Pregnancy and postpartum has changed many things about my running. I know it would be nice to hear that everything went back to normal, but it hasn’t. It’s been different but it’s also been very rewarding.
Yesterday I went on my longest run to date since being pregnancy – 16 miles. To be honest I wasn’t looking forward to the run and dreaded it most of the week. The biggest reason for this is due to some of the changes I have had in my running postpartum – both the good and the bad.
The longest run I did during pregnancy was 11 miles. It was still a good amount, but it has also been a long time now since my body has been used to long runs. My endurance has decreased from what it once was, which for the most part is to be expected.
Normally I would have a little longer to bring my endurance back up, but since I plan to run Boston in April I’ve had to bring back the long runs a bit quicker. Each week I feel small improvements, but long runs still seem to be my biggest struggle.
While my endurance has changed the good news is that it isn’t lost. Just like with anything in time it will begin to come back and one day my long runs won’t be quite as hard.
I’m sure you’ve heard a lot of women postpartum say they came back faster than before pregnancy. While I still have a good amount of time to determine if this will happen, I can see it didn’t happen right away for me. Running for the first time postpartum was definietly slow and it has taken me some time to get my legs back even with running during pregnancy.

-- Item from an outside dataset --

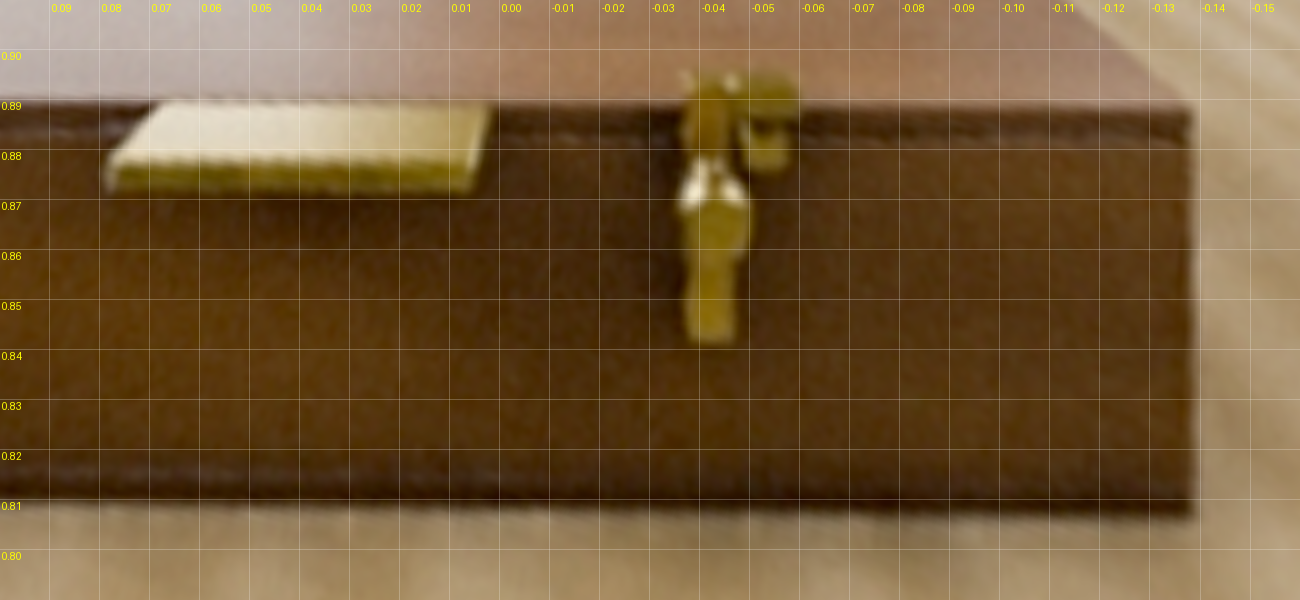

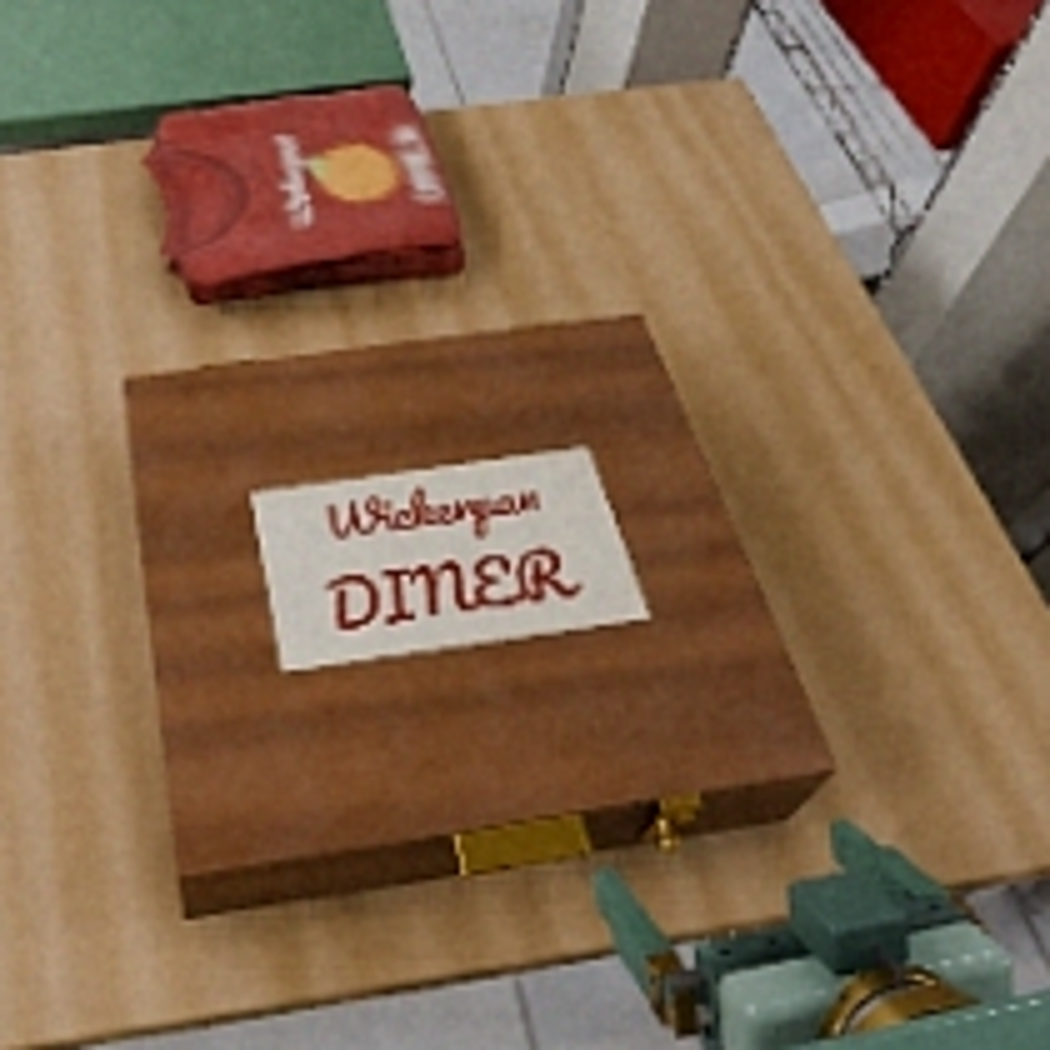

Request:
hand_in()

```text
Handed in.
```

I’ve seen small improvements since I started marathon training but it is still a long road to get back to where I once was. That’s why I didn’t set a time goal for Boston and will simply go out and have fun. Hopefully in the future I will be able to say I came back faster postpartum, but if not I’m still ready to work hard in the coming years to pick back up my speed.
My mental toughness has actually improved since before pregnancy. There is something about childbirth that really made me strong postpartum. The mental strength I had to use during delivery was a lot like the mental strength you use during a marathon.
I’ve noticed as I face harder runs postpartum that I am able to dig deeper and mentally focus a lot more than I did previously.
My husband and I used to spend 3+ hours at the gym some days running, stretching, and doing strength work. We didn’t have anyone else’s schedule to go by. We could take as long as we wanted, but now that has changed.
I find that I am much more productive and focused during my workouts. I obviously no longer have an unlimited amount of time and am fitting my running and strength training around my sweet boy’s schedule. While this may seem like a negative, I look at it as a positive! I have to focus on quality over quantity. I have to make the most of the time I have and that has made me a much more efficient runner.
After you have a baby, you running changes. Some changes will be great and others will be frustrating. I believe that believe prepared and realistic when approaching postpartum running is essential and it has made me a better and stronger runner because of it.
Don’t get frustrated with postpartum running. It will take some time to build your body back to what it once was, but it doesn’t mean that it will never happen! Don’t expect it over night but slowly and surely changes happen. Your body has gone through a lot and in the end you will be stronger because of it!